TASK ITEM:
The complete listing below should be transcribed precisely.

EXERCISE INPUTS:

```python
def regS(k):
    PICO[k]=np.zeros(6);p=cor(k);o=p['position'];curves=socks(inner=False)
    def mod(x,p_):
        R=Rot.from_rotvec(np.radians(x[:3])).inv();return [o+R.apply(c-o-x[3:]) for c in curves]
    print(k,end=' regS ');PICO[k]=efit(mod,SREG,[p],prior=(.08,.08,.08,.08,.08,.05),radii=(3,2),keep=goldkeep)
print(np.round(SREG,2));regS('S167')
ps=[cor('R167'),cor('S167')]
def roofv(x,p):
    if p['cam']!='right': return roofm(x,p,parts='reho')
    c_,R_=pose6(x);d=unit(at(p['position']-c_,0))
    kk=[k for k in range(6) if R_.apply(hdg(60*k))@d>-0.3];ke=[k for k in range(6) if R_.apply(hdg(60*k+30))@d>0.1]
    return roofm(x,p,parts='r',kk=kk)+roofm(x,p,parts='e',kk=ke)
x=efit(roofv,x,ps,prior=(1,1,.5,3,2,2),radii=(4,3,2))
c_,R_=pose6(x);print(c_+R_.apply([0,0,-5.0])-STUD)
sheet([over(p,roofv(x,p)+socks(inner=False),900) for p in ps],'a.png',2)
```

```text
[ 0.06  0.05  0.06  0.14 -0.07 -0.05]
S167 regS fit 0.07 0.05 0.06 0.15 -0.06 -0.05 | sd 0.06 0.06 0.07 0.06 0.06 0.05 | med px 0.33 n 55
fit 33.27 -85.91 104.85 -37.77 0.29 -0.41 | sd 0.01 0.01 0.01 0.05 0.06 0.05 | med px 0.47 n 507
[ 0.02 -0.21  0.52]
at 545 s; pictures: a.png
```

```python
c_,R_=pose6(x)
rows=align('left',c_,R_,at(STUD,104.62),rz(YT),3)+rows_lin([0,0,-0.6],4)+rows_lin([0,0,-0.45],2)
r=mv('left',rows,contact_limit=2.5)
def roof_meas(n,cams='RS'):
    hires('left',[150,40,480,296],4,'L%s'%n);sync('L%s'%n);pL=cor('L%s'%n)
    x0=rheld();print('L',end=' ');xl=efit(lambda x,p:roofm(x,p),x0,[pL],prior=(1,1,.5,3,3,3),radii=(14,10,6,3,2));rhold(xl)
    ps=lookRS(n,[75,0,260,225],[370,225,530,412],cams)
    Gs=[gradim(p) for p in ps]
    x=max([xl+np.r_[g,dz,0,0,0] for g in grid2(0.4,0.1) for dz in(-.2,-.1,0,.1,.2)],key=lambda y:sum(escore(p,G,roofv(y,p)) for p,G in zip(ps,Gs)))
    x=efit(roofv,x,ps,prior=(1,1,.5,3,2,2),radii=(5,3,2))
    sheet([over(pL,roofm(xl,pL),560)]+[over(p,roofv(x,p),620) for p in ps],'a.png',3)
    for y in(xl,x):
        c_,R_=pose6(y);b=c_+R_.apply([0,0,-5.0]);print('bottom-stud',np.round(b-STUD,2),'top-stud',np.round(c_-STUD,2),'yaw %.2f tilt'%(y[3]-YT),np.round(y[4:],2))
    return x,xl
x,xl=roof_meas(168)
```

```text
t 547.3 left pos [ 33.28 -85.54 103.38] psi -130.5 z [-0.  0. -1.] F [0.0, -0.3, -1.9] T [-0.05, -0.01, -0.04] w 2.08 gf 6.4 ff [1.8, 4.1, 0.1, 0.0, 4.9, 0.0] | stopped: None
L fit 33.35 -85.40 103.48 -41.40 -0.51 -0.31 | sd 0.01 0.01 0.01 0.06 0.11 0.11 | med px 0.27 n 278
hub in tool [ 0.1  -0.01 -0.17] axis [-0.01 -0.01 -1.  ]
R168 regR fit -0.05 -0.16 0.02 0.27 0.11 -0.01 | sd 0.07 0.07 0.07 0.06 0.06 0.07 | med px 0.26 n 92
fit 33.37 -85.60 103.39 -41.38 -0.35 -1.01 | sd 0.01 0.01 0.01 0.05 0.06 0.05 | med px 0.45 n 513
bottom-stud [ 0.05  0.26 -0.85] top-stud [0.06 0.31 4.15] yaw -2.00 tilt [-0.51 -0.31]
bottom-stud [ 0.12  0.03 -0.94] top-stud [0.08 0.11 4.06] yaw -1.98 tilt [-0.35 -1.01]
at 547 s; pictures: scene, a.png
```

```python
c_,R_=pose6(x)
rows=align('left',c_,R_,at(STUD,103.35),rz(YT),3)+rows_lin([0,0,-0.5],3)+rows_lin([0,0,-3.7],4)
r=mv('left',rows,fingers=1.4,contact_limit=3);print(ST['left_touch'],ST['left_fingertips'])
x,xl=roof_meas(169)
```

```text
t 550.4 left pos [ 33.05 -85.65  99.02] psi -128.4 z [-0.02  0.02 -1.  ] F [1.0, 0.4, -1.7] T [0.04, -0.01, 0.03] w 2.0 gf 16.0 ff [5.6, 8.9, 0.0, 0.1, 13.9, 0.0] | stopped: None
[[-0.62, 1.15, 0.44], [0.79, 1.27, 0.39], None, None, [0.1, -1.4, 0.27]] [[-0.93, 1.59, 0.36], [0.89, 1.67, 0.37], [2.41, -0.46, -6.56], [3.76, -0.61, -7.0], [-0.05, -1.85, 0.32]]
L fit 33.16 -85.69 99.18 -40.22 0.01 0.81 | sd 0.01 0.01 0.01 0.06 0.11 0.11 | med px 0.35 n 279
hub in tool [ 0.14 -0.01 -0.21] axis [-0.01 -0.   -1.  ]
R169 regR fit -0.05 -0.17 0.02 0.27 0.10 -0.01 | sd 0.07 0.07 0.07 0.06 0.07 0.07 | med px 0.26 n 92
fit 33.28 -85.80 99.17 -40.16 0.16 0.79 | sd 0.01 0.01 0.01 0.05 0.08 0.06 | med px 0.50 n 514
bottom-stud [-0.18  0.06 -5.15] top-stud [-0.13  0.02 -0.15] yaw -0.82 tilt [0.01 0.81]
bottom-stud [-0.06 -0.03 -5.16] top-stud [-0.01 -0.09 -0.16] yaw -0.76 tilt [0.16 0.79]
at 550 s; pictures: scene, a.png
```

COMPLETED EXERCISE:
```python
def regS(k):
    PICO[k]=np.zeros(6);p=cor(k);o=p['position'];curves=socks(inner=False)
    def mod(x,p_):
        R=Rot.from_rotvec(np.radians(x[:3])).inv();return [o+R.apply(c-o-x[3:]) for c in curves]
    print(k,end=' regS ');PICO[k]=efit(mod,SREG,[p],prior=(.08,.08,.08,.08,.08,.05),radii=(3,2),keep=goldkeep)
print(np.round(SREG,2));regS('S167')
ps=[cor('R167'),cor('S167')]
def roofv(x,p):
    if p['cam']!='right': return roofm(x,p,parts='reho')
    c_,R_=pose6(x);d=unit(at(p['position']-c_,0))
    kk=[k for k in range(6) if R_.apply(hdg(60*k))@d>-0.3];ke=[k for k in range(6) if R_.apply(hdg(60*k+30))@d>0.1]
    return roofm(x,p,parts='r',kk=kk)+roofm(x,p,parts='e',kk=ke)
x=efit(roofv,x,ps,prior=(1,1,.5,3,2,2),radii=(4,3,2))
c_,R_=pose6(x);print(c_+R_.apply([0,0,-5.0])-STUD)
sheet([over(p,roofv(x,p)+socks(inner=False),900) for p in ps],'a.png',2)
```

```text
[ 0.06  0.05  0.06  0.14 -0.07 -0.05]
S167 regS fit 0.07 0.05 0.06 0.15 -0.06 -0.05 | sd 0.06 0.06 0.07 0.06 0.06 0.05 | med px 0.33 n 55
fit 33.27 -85.91 104.85 -37.77 0.29 -0.41 | sd 0.01 0.01 0.01 0.05 0.06 0.05 | med px 0.47 n 507
[ 0.02 -0.21  0.52]
at 545 s; pictures: a.png
```

```python
c_,R_=pose6(x)
rows=align('left',c_,R_,at(STUD,104.62),rz(YT),3)+rows_lin([0,0,-0.6],4)+rows_lin([0,0,-0.45],2)
r=mv('left',rows,contact_limit=2.5)
def roof_meas(n,cams='RS'):
    hires('left',[150,40,480,296],4,'L%s'%n);sync('L%s'%n);pL=cor('L%s'%n)
    x0=rheld();print('L',end=' ');xl=efit(lambda x,p:roofm(x,p),x0,[pL],prior=(1,1,.5,3,3,3),radii=(14,10,6,3,2));rhold(xl)
    ps=lookRS(n,[75,0,260,225],[370,225,530,412],cams)
    Gs=[gradim(p) for p in ps]
    x=max([xl+np.r_[g,dz,0,0,0] for g in grid2(0.4,0.1) for dz in(-.2,-.1,0,.1,.2)],key=lambda y:sum(escore(p,G,roofv(y,p)) for p,G in zip(ps,Gs)))
    x=efit(roofv,x,ps,prior=(1,1,.5,3,2,2),radii=(5,3,2))
    sheet([over(pL,roofm(xl,pL),560)]+[over(p,roofv(x,p),620) for p in ps],'a.png',3)
    for y in(xl,x):
        c_,R_=pose6(y);b=c_+R_.apply([0,0,-5.0]);print('bottom-stud',np.round(b-STUD,2),'top-stud',np.round(c_-STUD,2),'yaw %.2f tilt'%(y[3]-YT),np.round(y[4:],2))
    return x,xl
x,xl=roof_meas(168)
```

```text
t 547.3 left pos [ 33.28 -85.54 103.38] psi -130.5 z [-0.  0. -1.] F [0.0, -0.3, -1.9] T [-0.05, -0.01, -0.04] w 2.08 gf 6.4 ff [1.8, 4.1, 0.1, 0.0, 4.9, 0.0] | stopped: None
L fit 33.35 -85.40 103.48 -41.40 -0.51 -0.31 | sd 0.01 0.01 0.01 0.06 0.11 0.11 | med px 0.27 n 278
hub in tool [ 0.1  -0.01 -0.17] axis [-0.01 -0.01 -1.  ]
R168 regR fit -0.05 -0.16 0.02 0.27 0.11 -0.01 | sd 0.07 0.07 0.07 0.06 0.06 0.07 | med px 0.26 n 92
fit 33.37 -85.60 103.39 -41.38 -0.35 -1.01 | sd 0.01 0.01 0.01 0.05 0.06 0.05 | med px 0.45 n 513
bottom-stud [ 0.05  0.26 -0.85] top-stud [0.06 0.31 4.15] yaw -2.00 tilt [-0.51 -0.31]
bottom-stud [ 0.12  0.03 -0.94] top-stud [0.08 0.11 4.06] yaw -1.98 tilt [-0.35 -1.01]
at 547 s; pictures: scene, a.png
```

```python
c_,R_=pose6(x)
rows=align('left',c_,R_,at(STUD,103.35),rz(YT),3)+rows_lin([0,0,-0.5],3)+rows_lin([0,0,-3.7],4)
r=mv('left',rows,fingers=1.4,contact_limit=3);print(ST['left_touch'],ST['left_fingertips'])
x,xl=roof_meas(169)
```

```text
t 550.4 left pos [ 33.05 -85.65  99.02] psi -128.4 z [-0.02  0.02 -1.  ] F [1.0, 0.4, -1.7] T [0.04, -0.01, 0.03] w 2.0 gf 16.0 ff [5.6, 8.9, 0.0, 0.1, 13.9, 0.0] | stopped: None
[[-0.62, 1.15, 0.44], [0.79, 1.27, 0.39], None, None, [0.1, -1.4, 0.27]] [[-0.93, 1.59, 0.36], [0.89, 1.67, 0.37], [2.41, -0.46, -6.56], [3.76, -0.61, -7.0], [-0.05, -1.85, 0.32]]
L fit 33.16 -85.69 99.18 -40.22 0.01 0.81 | sd 0.01 0.01 0.01 0.06 0.11 0.11 | med px 0.35 n 279
hub in tool [ 0.14 -0.01 -0.21] axis [-0.01 -0.   -1.  ]
R169 regR fit -0.05 -0.17 0.02 0.27 0.10 -0.01 | sd 0.07 0.07 0.07 0.06 0.07 0.07 | med px 0.26 n 92
fit 33.28 -85.80 99.17 -40.16 0.16 0.79 | sd 0.01 0.01 0.01 0.05 0.08 0.06 | med px 0.50 n 514
bottom-stud [-0.18  0.06 -5.15] top-stud [-0.13  0.02 -0.15] yaw -0.82 tilt [0.01 0.81]
bottom-stud [-0.06 -0.03 -5.16] top-stud [-0.01 -0.09 -0.16] yaw -0.76 tilt [0.16 0.79]
at 550 s; pictures: scene, a.png
```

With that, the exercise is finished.